Despite the price increases, despite the controversies over force-feeding, the French remain attached to this emblematic dish of French gastronomy. As the holidays approach, purchases of foie gras accelerate, but be careful, not all products are created equal! Taste qualities can vary significantly from one jar to another, as shown in our taste test.
We called on a jury made up of sensory experts to evaluate 15 foie gras (10 cooked, 4 semi-cooked and one unspecified) under own brands or private labels (MDD), purchased in supermarkets, all original French. The experts noted the appearance, smell, texture with a knife and in the mouth, taste and persistence in the mouth. Overall, the overall scores range from single to double.
A Red Label in the lead
It is a semi-cooked foie gras with double label – Red Label and protected geographical indication (PGI) – which comes first, followed by a Labeyrie product (Lur Berri cooperative), also semi-cooked but without any sign of quality. They are among the three most expensive in the selection, the most expensive, Jean Larnaudie’s whole cooked foie gras, being sold for €183 per kg.

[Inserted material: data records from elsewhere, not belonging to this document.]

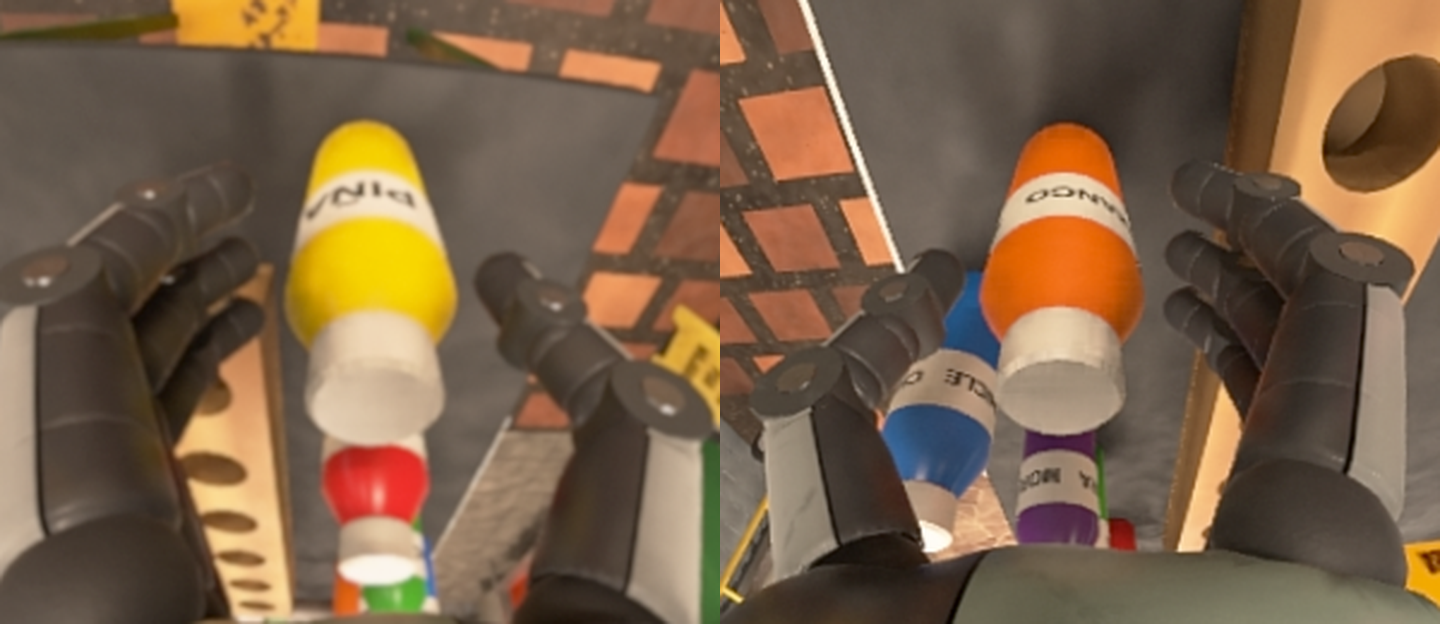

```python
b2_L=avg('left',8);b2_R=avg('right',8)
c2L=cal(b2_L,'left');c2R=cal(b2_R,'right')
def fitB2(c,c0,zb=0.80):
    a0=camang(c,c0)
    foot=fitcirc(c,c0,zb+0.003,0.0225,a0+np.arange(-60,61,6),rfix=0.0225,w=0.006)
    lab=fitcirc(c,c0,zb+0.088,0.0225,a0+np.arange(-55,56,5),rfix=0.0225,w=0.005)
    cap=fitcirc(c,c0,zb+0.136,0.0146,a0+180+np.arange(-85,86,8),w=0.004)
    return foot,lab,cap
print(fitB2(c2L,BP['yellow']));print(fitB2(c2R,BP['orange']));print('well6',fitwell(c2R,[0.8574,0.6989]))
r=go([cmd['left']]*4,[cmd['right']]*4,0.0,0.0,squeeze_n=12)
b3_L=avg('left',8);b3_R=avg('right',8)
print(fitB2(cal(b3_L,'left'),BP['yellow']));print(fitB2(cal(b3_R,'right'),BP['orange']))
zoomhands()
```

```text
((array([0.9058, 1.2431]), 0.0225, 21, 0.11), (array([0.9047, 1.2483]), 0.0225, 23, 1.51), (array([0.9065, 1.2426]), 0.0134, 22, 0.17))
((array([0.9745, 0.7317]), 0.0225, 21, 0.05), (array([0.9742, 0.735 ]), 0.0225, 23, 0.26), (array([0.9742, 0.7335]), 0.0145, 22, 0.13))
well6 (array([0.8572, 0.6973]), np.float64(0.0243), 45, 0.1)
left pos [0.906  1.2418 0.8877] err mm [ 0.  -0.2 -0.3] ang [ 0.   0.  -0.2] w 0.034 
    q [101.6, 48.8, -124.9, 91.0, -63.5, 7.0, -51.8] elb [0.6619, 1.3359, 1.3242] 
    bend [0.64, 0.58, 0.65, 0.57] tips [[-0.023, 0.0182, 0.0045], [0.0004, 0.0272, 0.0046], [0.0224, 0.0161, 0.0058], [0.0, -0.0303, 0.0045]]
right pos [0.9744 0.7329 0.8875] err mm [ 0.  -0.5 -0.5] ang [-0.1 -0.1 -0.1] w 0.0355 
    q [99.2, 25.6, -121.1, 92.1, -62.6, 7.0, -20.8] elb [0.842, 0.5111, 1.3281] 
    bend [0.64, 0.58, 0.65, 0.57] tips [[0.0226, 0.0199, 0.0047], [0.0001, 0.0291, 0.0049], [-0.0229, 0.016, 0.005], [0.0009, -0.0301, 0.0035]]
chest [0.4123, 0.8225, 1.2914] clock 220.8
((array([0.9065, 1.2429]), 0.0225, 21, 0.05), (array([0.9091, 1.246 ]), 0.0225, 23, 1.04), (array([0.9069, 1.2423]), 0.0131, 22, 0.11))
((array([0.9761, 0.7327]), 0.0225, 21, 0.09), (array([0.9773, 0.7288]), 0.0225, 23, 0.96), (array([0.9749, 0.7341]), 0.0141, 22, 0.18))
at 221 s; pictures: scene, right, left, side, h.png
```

Among the other references, other semi-cooked foie gras do not particularly stand out, nor do the IGPs.
Cooked or half-cooked, ambiguous displays
Please note, we note a lack of transparency regarding information on cooking foie gras: it is difficult, if not impossible, to know whether the product is cooked or semi-cooked in the absence of a clear mention on the label. This is the case for the aforementioned references Terres paysannes, de Labeyrie, but also the Atelier du foie gras. Thus, Labeyrie successively indicates “Cuit en papillote” then “mi-cuit” in the legal notices on the back of the pot.
If in doubt, follow the product’s storage advice: put it in the refrigerator if it says “store between 0 and +4°C”. Do not be fooled by the mention of a DDM, which is different from a DLC. As a reminder, the DDM (minimum durability date) concerns products “preferably consumed before” such date. Beyond that, the taste qualities may be altered, but their consumption does not entail any health risk. The best before date (use by date) corresponds to the words “consume until…”. Beyond this date, foods are likely to represent a health risk.
Rising prices
The high inflation which hit food products in 2022 and 2023 has not spared foie gras. But it was stronger for private label products than for national brands, and for blocks than for whole products. The increases affected the least expensive products on the shelf more, reducing the price differential.
Thus, blocks of foie gras under private label have soared by 22% in two years (between December 2022 and December 2024), compared to 14% for those under own brand. As for whole foie gras, the increase was more moderate: 13% in two years for private labels, compared to 9% for national brands.
Red card for U Saveurs
The U Saveurs whole duck foie gras, one of the four semi-cooked in the selection, still contains two additives in its recipe: E250 and E301. The first is a preservative, sodium nitrite, classified “to avoid” in our evaluation of additives because it is classified as a probable carcinogen by health agencies. The second is an antioxidant, sodium ascorbate. A priori it does not present any danger.
It is regrettable to still find this type of ingredient in a foie gras recipe, especially since it is entirely possible to do without them – which is what the 14 other references in our selection do! So check the list of ingredients carefully when purchasing.